2.ª - Por um lado, entendeu que se deveria manter como negativa a resposta dada ao quesito 3.º: - A A. adquiriu os tapetes referidos em e), em 05-07-2011, à sociedade AB21- DD, S.A., pelo preço total de € 113.519,20?}; 3.ª - Por outro, entendeu que a ora Recorrida provou a ocorrência do sinistro, pelo que deveria a R. ser condenada no pedido, o qual se virá a liquidar em sede de execução de sentença.
4.ª - Não pode a Recorrente concordar com tais decisões as quais revelam um manifesto erro de interpretação de lei substantiva e processual.
(i) Da prova do sinistro 5.ª - Mal andou o TRL ao relacionar a discussão da natureza súbita e imprevista do sinistro com a validade do contrato de seguro.

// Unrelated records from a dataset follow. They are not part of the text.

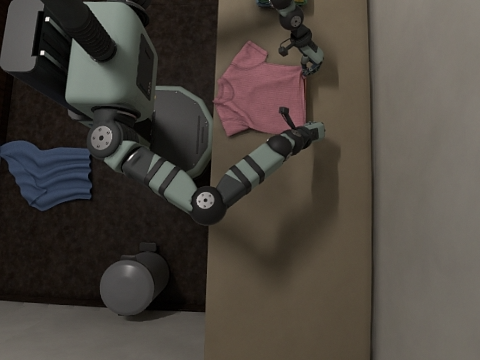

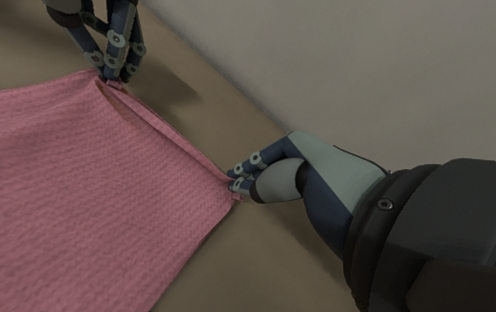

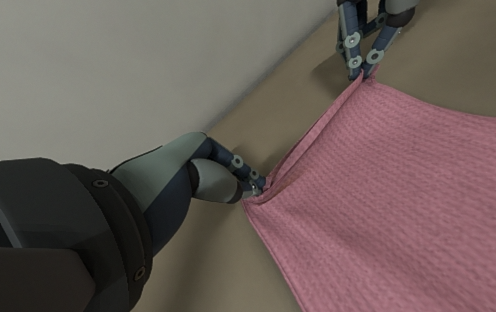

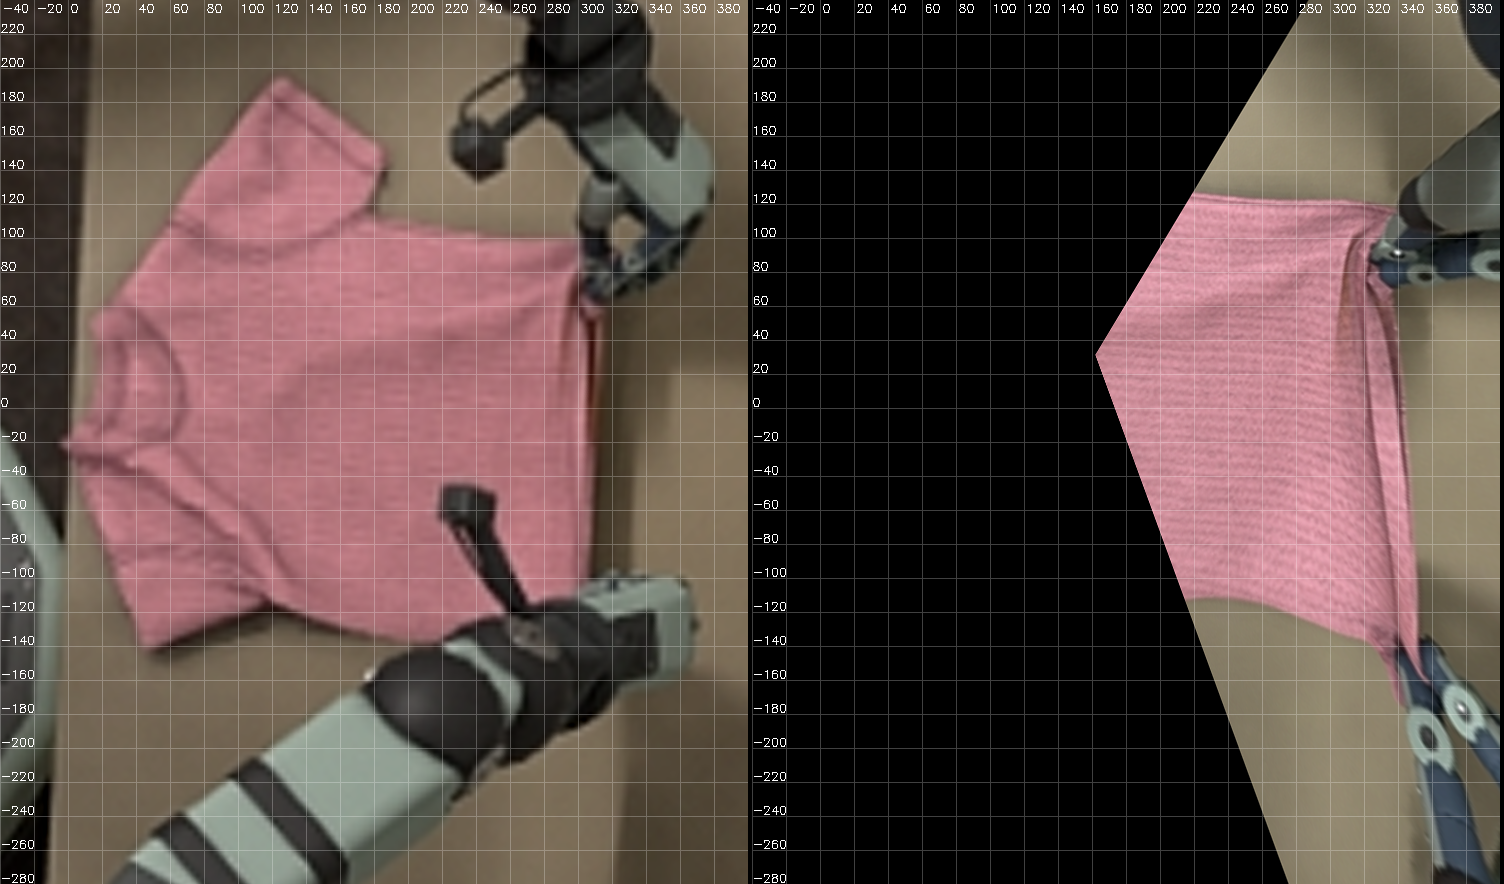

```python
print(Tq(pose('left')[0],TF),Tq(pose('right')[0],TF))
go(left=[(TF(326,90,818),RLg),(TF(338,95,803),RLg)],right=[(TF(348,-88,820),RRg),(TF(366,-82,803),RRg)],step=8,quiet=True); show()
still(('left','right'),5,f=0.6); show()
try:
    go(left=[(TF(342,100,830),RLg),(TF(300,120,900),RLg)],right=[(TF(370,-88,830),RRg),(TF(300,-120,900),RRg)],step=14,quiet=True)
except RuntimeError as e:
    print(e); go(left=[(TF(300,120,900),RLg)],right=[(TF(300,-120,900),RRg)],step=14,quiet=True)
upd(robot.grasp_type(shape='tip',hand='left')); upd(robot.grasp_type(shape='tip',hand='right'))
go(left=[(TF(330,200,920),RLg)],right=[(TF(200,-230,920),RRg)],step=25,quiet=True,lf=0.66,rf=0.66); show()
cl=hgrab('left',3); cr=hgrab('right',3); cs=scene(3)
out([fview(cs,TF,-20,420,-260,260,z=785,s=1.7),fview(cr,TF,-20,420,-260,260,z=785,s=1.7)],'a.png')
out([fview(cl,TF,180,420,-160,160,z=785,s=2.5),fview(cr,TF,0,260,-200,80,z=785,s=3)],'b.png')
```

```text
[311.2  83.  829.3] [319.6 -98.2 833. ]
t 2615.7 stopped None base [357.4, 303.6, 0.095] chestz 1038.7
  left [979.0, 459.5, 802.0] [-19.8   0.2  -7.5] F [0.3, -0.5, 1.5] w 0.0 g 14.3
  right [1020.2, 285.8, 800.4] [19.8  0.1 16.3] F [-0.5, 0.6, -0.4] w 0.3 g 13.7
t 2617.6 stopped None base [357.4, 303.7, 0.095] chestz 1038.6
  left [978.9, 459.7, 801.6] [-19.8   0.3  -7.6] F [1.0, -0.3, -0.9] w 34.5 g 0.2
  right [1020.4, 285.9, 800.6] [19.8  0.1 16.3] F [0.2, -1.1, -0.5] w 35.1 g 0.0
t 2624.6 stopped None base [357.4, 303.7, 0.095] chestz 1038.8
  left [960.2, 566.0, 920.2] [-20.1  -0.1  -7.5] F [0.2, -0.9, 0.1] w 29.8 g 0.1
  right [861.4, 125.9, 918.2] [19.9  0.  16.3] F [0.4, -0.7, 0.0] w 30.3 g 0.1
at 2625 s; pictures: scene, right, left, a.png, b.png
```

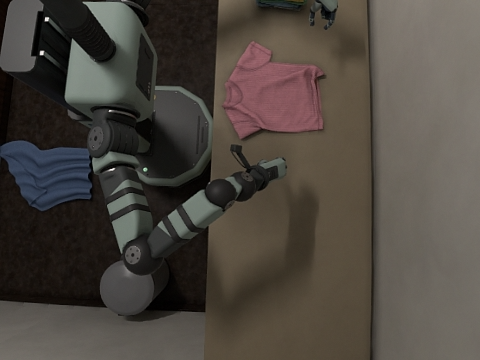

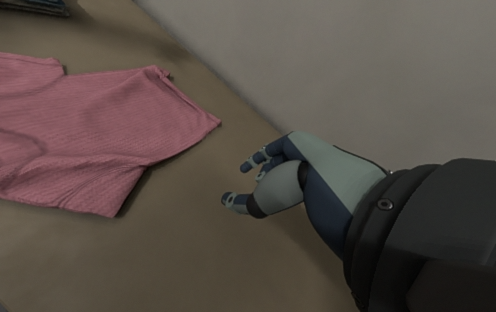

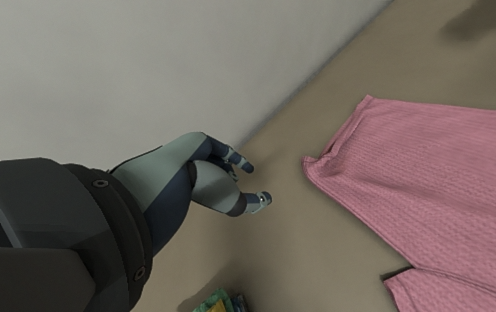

6.ª - A existência ou validade do contrato de seguro nunca foram colocadas em causa pelas partes; 7.ª - O risco do contrato era, entre outros, a ocorrência de danos por água, sendo que o alegado “sinistro” foi a efetiva rutura de um tubo flexível trançado exterior de alta pressão existente na casa de banho do estabelecimento comercial da Recorrida; 8.ª - A recusa da assunção da responsabilidade pelos danos decorrentes daquele evento assentou na convicção da Recorrente de que o mesmo não teria sido de ocorrência súbita e imprevista; 9.ª - Não obstante tal recusa, e porque nunca foi colocada em causa a validade do seguro, o contrato manteve-se em vigor e, caso tivesse sido participado outro sinistro, a Recorrente desenvolveria, de igual forma, a averiguação necessária ao apuramento da responsabilidade, podendo, ou não, assumir a regularização dos danos eventualmente reclamados; 10.ª - A recusa da assunção da responsabilidade por este sinistro em concreto não colocou em causa a validade do contrato, pois não só o risco se manteve - em relação à cobertura de danos por água, mas também em relação às demais coberturas contratadas -, como, consequentemente, se manteve a possibilidade futura e incerta de ocorrerem outros sinistros que a Recorrente poderia ter regularizado se viesse a concluir estarem ao abrigo do seguro.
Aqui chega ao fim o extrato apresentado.